Infiuss a réduit le temps moyen nécessaire à un patient pour recevoir une transfusion d' »environ une semaine », selon Faisal, à une heure. Cela vaut bien les 20 dollars de frais de service qu’ils facturent en plus du prix courant de 40 dollars par litre.

Mais tout n’est pas rose. De nombreux défis restent à relever dans un pays où, selon Ntaryike Divine Jr, journaliste scientifique basé à Douala, les ratios médecin/patient sont à un niveau « lamentable », où les initiatives privées prometteuses reçoivent au mieux une « aide tiède du gouvernement » et où les idées fausses sur les dangers du don de sang prolifèrent. Certains Camerounais ne réalisent pas que le corps remplace le sang, d’autres croient que la prise de sang « vole votre esprit », tandis que d’autres encore évitent les cliniques pour ne pas apprendre leur statut VIH.

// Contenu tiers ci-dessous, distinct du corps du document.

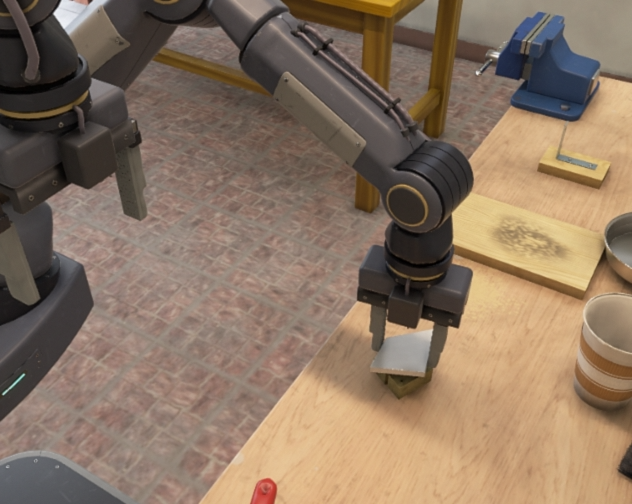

Mais Bime refuse de se laisser abattre. Avec une équipe de 13 personnes, elle cherche à s’associer à d’autres banques de sang à Yaoundé et à Douala, tout en cherchant à étendre la présence de l’entreprise au Cameroun et au-delà. (Pour résoudre le problème de la désinformation, elle utilise à la fois les canaux traditionnels (sensibilisation dans les écoles, les églises) et l’application Android bilingue d’Infiuss.

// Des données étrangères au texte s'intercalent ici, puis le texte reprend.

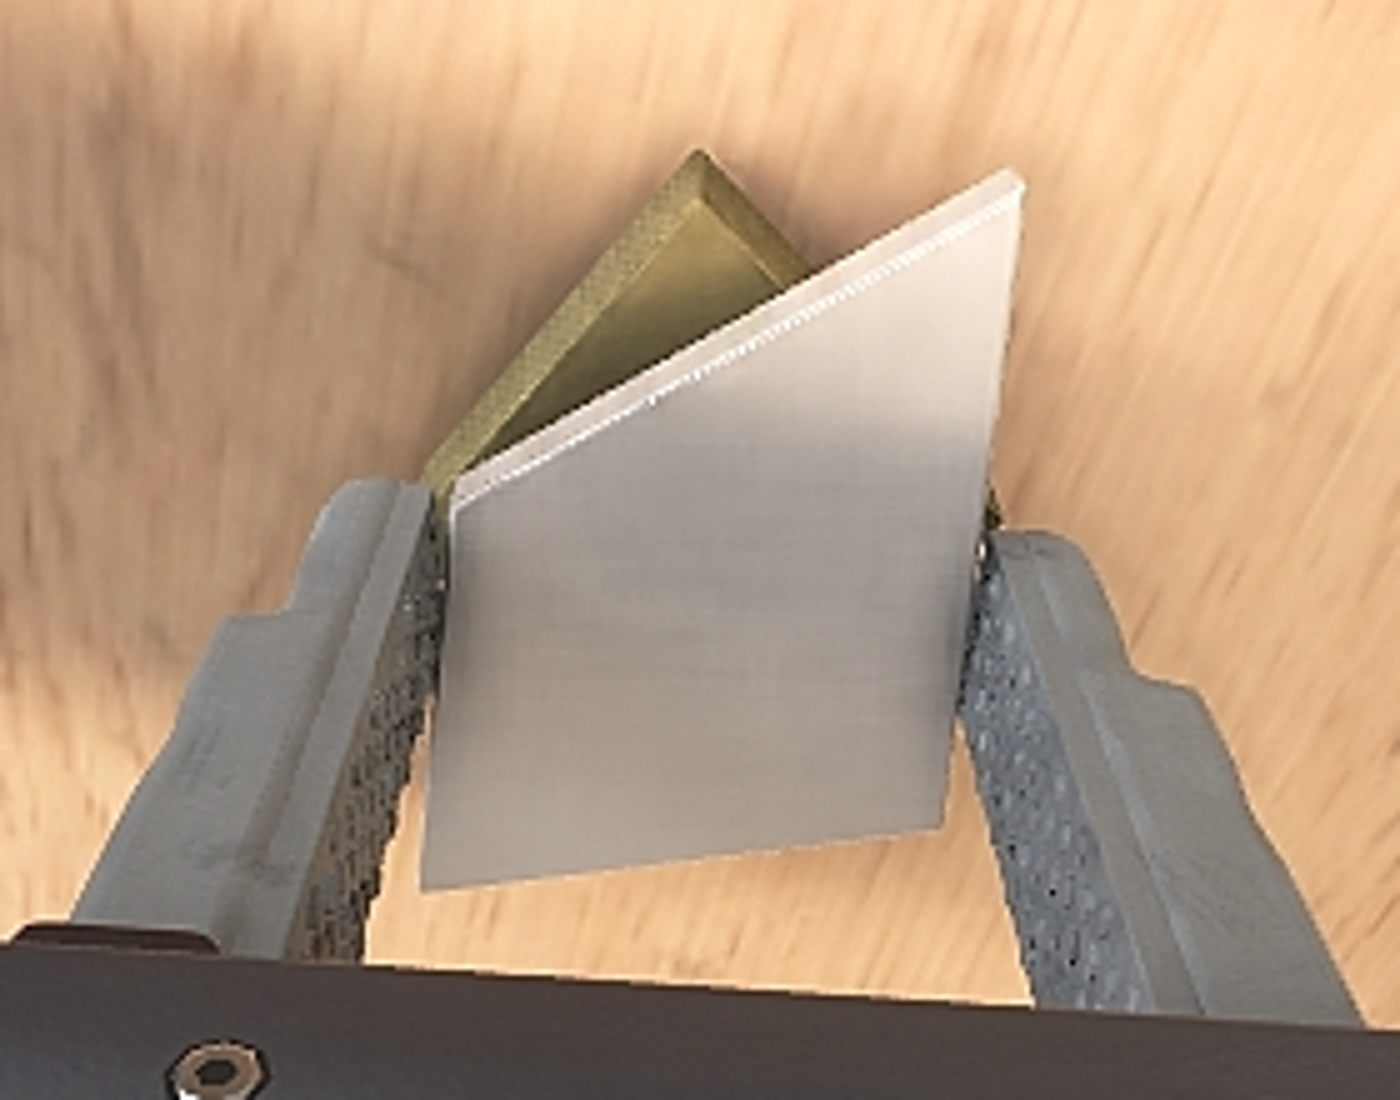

Parallèlement, elle poursuit son projet d’ouvrir ce qui serait la première banque de sang privée du pays. En raison de la réglementation stipulant que toute banque de sang doit être affiliée à un centre médical existant, Bime vient d’ouvrir une clinique – en utilisant une partie des 100 000 dollars du prix Cartier Women’s Initiative qu’Infiuss a remporté en avril 2018 – qui propose des consultations générales, des analyses de laboratoire et des services de suivi. Alors que les revenus de la clinique serviront en partie à payer la banque de sang, Bime concentrera ses pouvoirs de persuasion sur « les concours, les VC, les investisseurs providentiels » pour trouver les 200 000 $ nécessaires à la création d’une banque de sang « rudimentaire ». Infiuss, dont les revenus de 26 000 dollars proviennent à la fois des services de sang et de la clinique, n’a pas encore atteint le seuil de rentabilité, mais sa fondatrice espère y parvenir au quatrième trimestre de cette année.

Et ensuite ? Bime dit qu’elle se tournera vers d’autres « gros problèmes aux solutions faciles ». Il semble que la résolution de problèmes coule dans ses veines – et le sang n’est qu’un point de départ, dit-elle. « Mon objectif est de changer la façon dont les soins de santé fonctionnent au Cameroun ».